Twitter Shareholders Gathered Amid Elon Musk Acquisition Drama

Elon Musk hinted last week that he would like to pay less than the $44 billion he initially offered for Twitter (REUTERS/Dado Ruvic)
Elon Musk hinted last week that he would like to pay less than the $44 billion he initially offered for Twitter (REUTERS/Dado Ruvic)

Twitter shareholders meeting regularly scheduled for Wednesdays it did not include a vote on billionaire Elon Musk’s $44 billion bid for the social platform. That vote will take place on an as yet undetermined date in the future.

Musk did not join the meeting, although he could have, being one of Twitter’s largest shareholders.

But the drama surrounding his offer – almost all of it created by Musk himself – threatened to overwhelm Wednesday’s proceedings. Shareholders who submitted proposals for the vote frequently invoked his name. One of the proposals, submitted by the New York State Common Retirement Fund, called for a report on Twitter’s policies and procedures around corporate-funded political contributions. It was approved in a preliminary vote.

Two proposals put forward by conservative-leaning groups did not get enough votes to pass. One called for an audit of the company’s “impact on civil rights and non-discrimination” and referred to “anti-racist programs that purport to establish ‘racial/social equity’” as “deeply racist”. The other asked for more information about the company’s lobbying activities.

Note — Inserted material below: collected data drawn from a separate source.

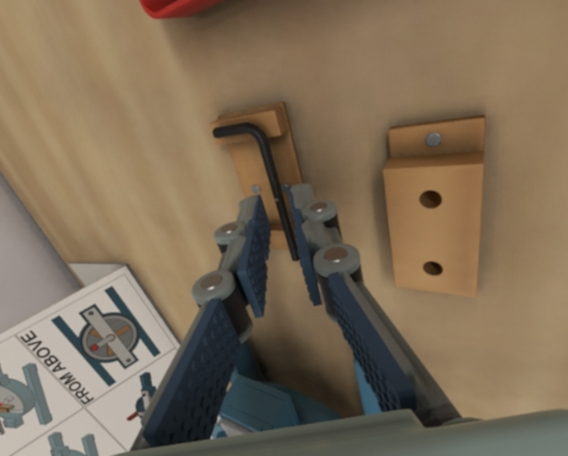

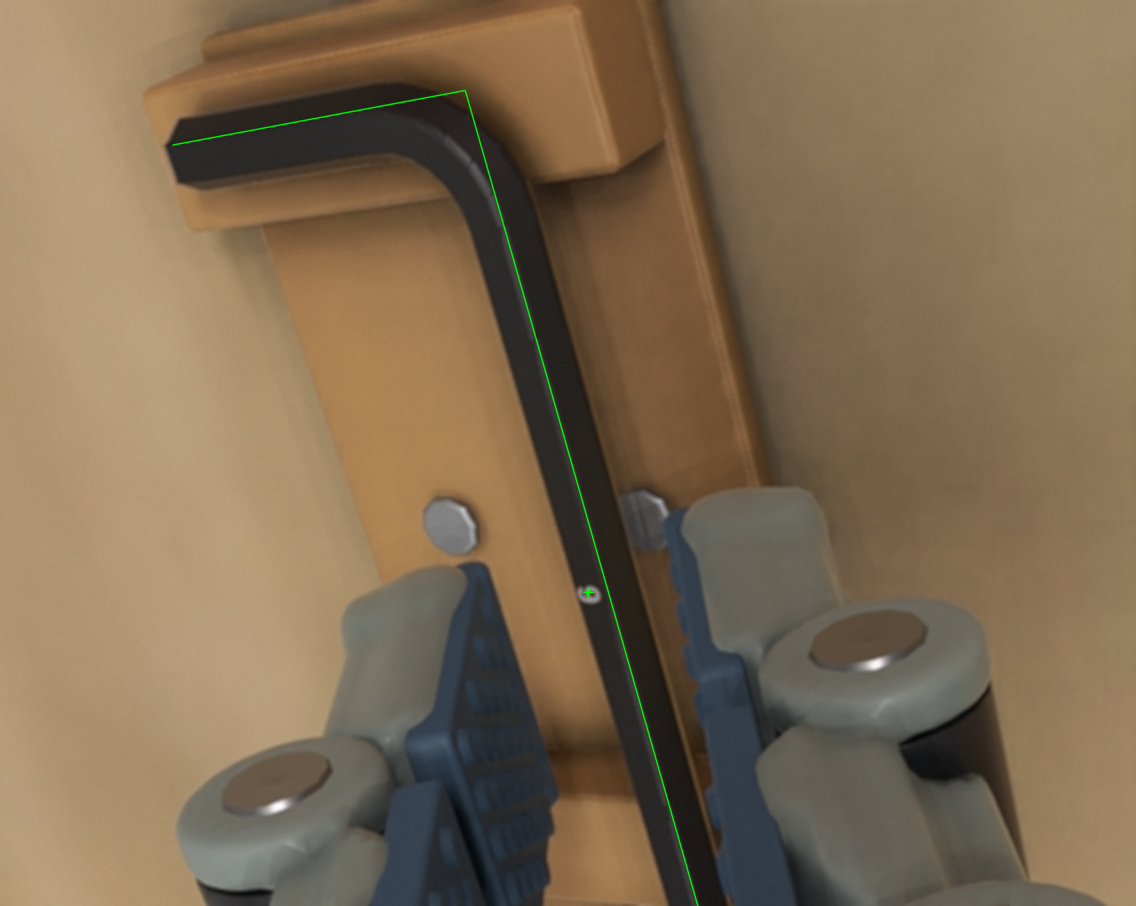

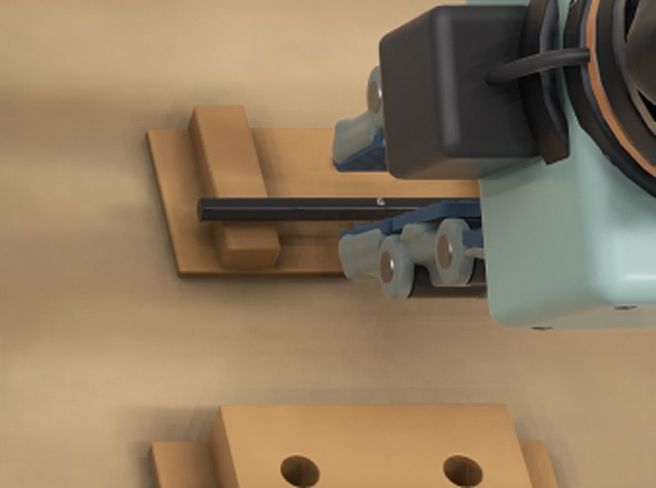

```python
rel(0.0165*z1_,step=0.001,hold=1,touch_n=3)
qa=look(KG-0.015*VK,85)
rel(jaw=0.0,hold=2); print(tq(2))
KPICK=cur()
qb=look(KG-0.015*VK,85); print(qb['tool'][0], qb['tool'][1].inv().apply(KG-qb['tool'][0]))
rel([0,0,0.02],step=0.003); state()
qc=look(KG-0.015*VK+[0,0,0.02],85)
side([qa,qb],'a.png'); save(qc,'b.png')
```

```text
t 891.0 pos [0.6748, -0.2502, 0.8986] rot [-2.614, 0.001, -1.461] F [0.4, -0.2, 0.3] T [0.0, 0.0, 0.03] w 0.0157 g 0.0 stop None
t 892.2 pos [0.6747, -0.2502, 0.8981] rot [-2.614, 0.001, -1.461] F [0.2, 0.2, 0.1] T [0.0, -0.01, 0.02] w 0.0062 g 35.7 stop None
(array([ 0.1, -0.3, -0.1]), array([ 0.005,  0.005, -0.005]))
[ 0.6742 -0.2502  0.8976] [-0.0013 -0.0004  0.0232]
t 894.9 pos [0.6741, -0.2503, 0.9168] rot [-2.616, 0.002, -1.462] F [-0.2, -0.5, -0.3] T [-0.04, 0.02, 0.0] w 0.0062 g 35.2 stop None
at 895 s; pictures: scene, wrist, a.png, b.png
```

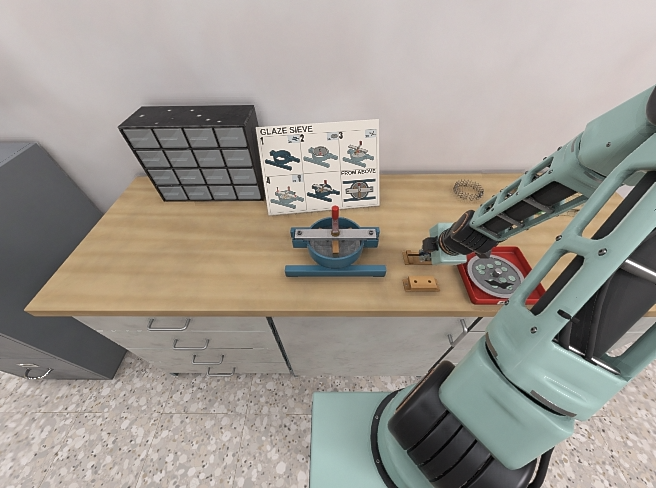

Several of the proposals touched on the deep existential conflict taking place between Twitter users, employees, and shareholders. While shareholders on one side lash out at the company for what they see as too liberal a policy and bias against conservatives (for which there is no reliable evidence), others say the company fails to protect users from harassment, abuse and abuse. misinformation.

Musk’s “free speech” edict -which has indicated that it will govern the company if it takes over, without offering details- It has only fueled the conflict.

Musk had promised that taking over Twitter would allow him to rid the social media platform of its annoying “spam bots”. But he has been arguing, without presenting evidence, that there might be too many of those automated accounts for the deal to go through.

Elon Musk, founder and CEO of Tesla (REUTERS / Aly Song)

The sharp turn of the richest man in the world does not make much sense, except as a tactic to scuttle or renegotiate an agreement that is becoming more and more expensive, experts said last week. The fact that the whole thing is playing out publicly – on Twitter, no less – only adds to the chaos that has been a constant in Musk’s offer, even before he made it.

In early May, the mercurial billionaire tweeted that the deal was “in suspense” because he wanted to pinpoint the number of spam and fake accounts on the social media platform after stating that Twitter’s own estimate is too low.

Experts say Musk can’t unilaterally suspend the deal, though that hasn’t stopped him from acting as if he could. If he pulls out, he could have to pay a $1 billion breakup fee. On the other hand, Twitter could sue Musk to force him to go through with the deal, though experts think that’s highly unlikely.

The uncertainty has weighed on Twitter’s stock. Investor concerns about the social media sector have dragged stocks lower this year. Late on Monday, Snap, which runs the Snapchat app, which includes fading messages and special video effects, issued a dire earnings warning, saying “the macroeconomic environment has deteriorated faster and faster than anticipated.” Since last month.

Social media companies compete for the same pool of ad money that is increasingly under threat from rising inflation and also from changes at Apple that may restrict the information social media platforms can collect about users, a huge selling point for advertisers.

Shares of Snap Inc. plunged 43% on Tuesday, though they recovered some of the loss on Wednesday, rising almost 12% to $14.31.

Shares of Twitter were up $1.09, or 3%, at $36.83 in early afternoon trading Wednesday. Musk has agreed to pay $54.20 per share.

Mark Zuckerberg, founder of Facebook (REUTERS/Stephen Lam)

At their own annual meeting of shareholders on Wednesday, Facebook’s parent company, Meta Platforms, and its founding CEO, Mark Zuckerberg, faced heated criticism from shareholders.

Criticism focused on Facebook’s algorithms, lax controls on disinformation and hateful content that disgruntled shareholders say they have undermined democracy, caused murder and mayhem and have had a corrosive effect on children.

The discontent inspired a series of proposals that they intend to require Meta to submit to more independent oversight of Facebook, Instagram and their other products, while reducing the power of Zuckerbergwhose majority stake in the company led an outraged shareholder to lambast him as an “elitist oligarch” during the 70-minute meeting.

But none of the 12 proposals received more than 30% support, according to preliminary results announced on Wednesday. This lopsided outcome largely reflects Zuckerberg’s tight grip on his majority stake in a company he famously created in a Harvard dorm almost 20 years ago.

The president of Meta, as well as its CEO, and the other eight directors of the company also received a support of more than 90% to continue in their positions. The overwhelming support came just days after a major New York pension fund that owns Meta shares said it would vote against the directors in protest.